When critics of Putin like Alexei Navalny are convicted, therefore, we have absolutely no reassurance that the motivation behind the prosecution or the assessment of guilt was genuine.  Which is not to say that Navalny is innocent; I am in no position to judge. People are complex.   I sacrificed my own pretty decent career to the cause of human rights, but in my personal and family life I was by no means the most moral of individuals.  I see no reason for it to be impossible that all of Navalny’s excellent political work did not co-exist with a fatal weakness.  But his criticisms of Putin made him a marked man, who the state was out to get, and the most probable explanation – especially as prosecutors had looked at the allegations before and decided not to proceed – is that he is suffering for his criticisms of the President rather than a genuine offence.

It fascinates me that the Western media view the previous decision by the prosecutors not to proceed as evidence the case is politically motivated against Navalny; but fail to draw the same conclusion from precisely the same circumstance in the Assange case.

David Ward MP has not been sent to jail.  He has however had the Lib Dem whip removed, which under Clegg’s leadership perhaps he ought to consider an honour.  It is rather a commonplace sentiment that it is a terribly sad thing, that their community having suffered dreadfully in the Holocaust, the European Jews involved in founding the state of Israel went on themselves to inflict terrible pain and devastation on the Palestinians in the Nakba.   Both the Holocaust and the Nakba were horrific events of human suffering.  For this not startling observation, David Ward is removed from the Liberal Democrats.  He also stated that, with its ever increasing number of racially specific laws, its walls and racially restricted roads, Israel is becoming an apartheid state.  That is so commonplace even Sky News’ security correspondent Sam Kiley said it a few months ago, without repercussion.  In Russia you cannot say Putin is corrupt; in the UK you cannot say Israeli state policy is malign.  Neither national state can claim to uphold freedom of speech.  Meanwhile, of course, David Cameron announces plans to place filters on the internet access of all UK households.

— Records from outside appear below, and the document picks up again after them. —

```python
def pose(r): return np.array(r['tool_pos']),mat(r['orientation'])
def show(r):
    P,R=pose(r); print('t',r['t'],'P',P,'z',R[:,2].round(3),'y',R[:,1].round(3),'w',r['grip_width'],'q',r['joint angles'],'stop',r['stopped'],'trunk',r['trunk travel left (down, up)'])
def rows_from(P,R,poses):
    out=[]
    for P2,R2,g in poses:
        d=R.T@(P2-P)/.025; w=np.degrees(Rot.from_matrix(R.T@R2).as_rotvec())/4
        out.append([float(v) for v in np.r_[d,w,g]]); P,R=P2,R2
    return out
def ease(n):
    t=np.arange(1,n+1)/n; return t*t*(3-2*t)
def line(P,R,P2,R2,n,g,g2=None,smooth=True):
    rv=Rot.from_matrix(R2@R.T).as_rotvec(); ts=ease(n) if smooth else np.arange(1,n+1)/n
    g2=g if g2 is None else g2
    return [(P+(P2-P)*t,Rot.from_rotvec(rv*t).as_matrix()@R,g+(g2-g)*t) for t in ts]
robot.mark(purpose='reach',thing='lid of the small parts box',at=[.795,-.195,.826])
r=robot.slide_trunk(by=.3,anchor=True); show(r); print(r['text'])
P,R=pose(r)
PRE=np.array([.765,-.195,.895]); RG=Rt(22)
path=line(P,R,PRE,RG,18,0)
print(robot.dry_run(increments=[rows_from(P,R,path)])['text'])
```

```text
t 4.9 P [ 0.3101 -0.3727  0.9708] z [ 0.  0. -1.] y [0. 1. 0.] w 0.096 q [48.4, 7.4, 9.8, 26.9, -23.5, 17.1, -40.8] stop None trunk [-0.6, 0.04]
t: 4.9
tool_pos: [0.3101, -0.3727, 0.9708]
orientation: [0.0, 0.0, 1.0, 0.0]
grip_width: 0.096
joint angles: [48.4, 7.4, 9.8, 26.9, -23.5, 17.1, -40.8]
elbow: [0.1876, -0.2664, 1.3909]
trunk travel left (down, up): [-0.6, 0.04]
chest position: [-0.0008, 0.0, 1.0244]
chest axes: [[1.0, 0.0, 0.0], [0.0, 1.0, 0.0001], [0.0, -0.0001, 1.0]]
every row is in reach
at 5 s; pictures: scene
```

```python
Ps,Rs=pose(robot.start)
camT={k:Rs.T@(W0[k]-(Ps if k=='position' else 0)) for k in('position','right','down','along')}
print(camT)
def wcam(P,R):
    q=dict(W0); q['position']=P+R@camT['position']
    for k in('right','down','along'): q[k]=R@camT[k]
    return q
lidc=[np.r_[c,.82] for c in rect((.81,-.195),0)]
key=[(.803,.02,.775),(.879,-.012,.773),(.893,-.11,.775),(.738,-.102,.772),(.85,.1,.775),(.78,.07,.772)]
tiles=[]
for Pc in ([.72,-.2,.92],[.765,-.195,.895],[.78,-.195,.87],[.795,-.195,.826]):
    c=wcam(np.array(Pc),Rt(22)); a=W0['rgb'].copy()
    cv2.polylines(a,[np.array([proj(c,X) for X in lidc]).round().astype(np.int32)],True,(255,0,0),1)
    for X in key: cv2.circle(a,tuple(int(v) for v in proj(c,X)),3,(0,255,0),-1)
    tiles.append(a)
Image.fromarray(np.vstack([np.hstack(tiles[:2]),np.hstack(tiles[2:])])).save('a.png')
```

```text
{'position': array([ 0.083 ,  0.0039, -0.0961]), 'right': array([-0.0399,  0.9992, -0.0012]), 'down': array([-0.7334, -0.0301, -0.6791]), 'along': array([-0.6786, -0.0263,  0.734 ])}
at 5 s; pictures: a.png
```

In the United States, the House of Representatives failed by just 12 votes to make illegal the mass snooping by the NSA which was not widely publicised until Edward Snowden’s revelations.  What Snowden said was so important that almost half the country’s legislators wished to act on his information.  Yet the executive wish to pursue him and remove all his freedom for the rest of his life, as they are doing to Bradley Manning for Manning’s exposure of war crimes and extreme duplicity.

Around this complex of issues and the persons of Manning, Navalny, Snowden and Assange there is a kind of new ideological competition between the governments of Russia, the US and UK as to which is truly promoting the values of human freedom.  The answer is none of them are.  All these states are, largely in reaction to the liberating possibilities of the internet, promoting a concerted attack on freedom of speech and liberty of thought.

States are the enemy.  We are the people.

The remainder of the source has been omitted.